As a working tech journalist, I spend a lot of time doing the same thing every morning: scanning feeds, deciding what is genuinely new, what is a repeat of yesterday, and what is worth writing about. I wanted to turn that into a system rather than a reflex.

What it does

The pipeline runs in 30-minute cycles through six stages:

  1. Fetch - pulls RSS from 113 configured sources.
  2. Extract - parses titles, body text, publication metadata, and source identity.
  3. Deduplicate - uses pgvector semantic similarity (1,536-dim OpenAI embeddings) to flag stories that are repeats or near-repeats of earlier coverage.
  4. Embed - generates fresh embeddings for new items.
  5. Cluster - groups related articles by semantic proximity so an editor sees the story, not ten versions of it.
  6. Score - applies a four-factor editorial scoring model with the breakdown stored as JSONB so the reasoning is inspectable.

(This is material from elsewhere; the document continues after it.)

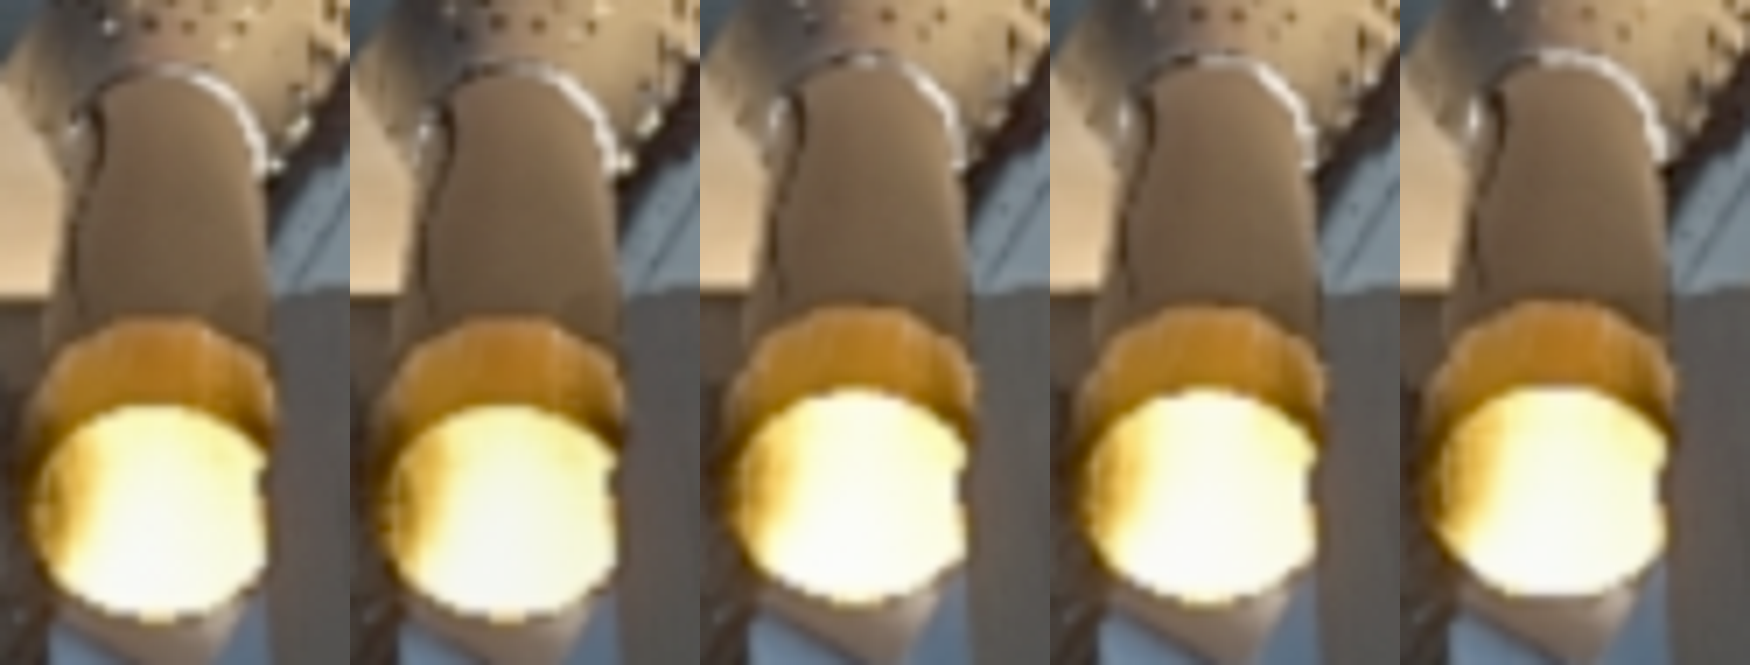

The frontend is a Next.js 14 editorial dashboard backed by 20+ FastAPI endpoints. LLM-generated outputs are treated as inputs for review, with fallbacks when a primary model is unavailable.

The hard part

The hardest part was not the pipelines or the embeddings. It was the scoring. “Is this worth covering” is an editorial judgement, not a classification problem. The four-factor model only works if the reasoning is visible, so the score breakdown is stored and reviewed instead of hidden behind a number.

What I learned

  • Semantic deduplication catches stories that look different but are the same event, which is more useful than URL-based deduplication.
  • JSONB score breakdowns matter. An editor who cannot audit why something was scored high will not trust the queue.
  • A 30-minute cycle is fast enough to be useful and slow enough to be cheap. Real-time is not the goal; a clean queue is.

Current status

MVP. Running internally alongside GhostWriter and the KeplerClaw infrastructure. Not a public product yet.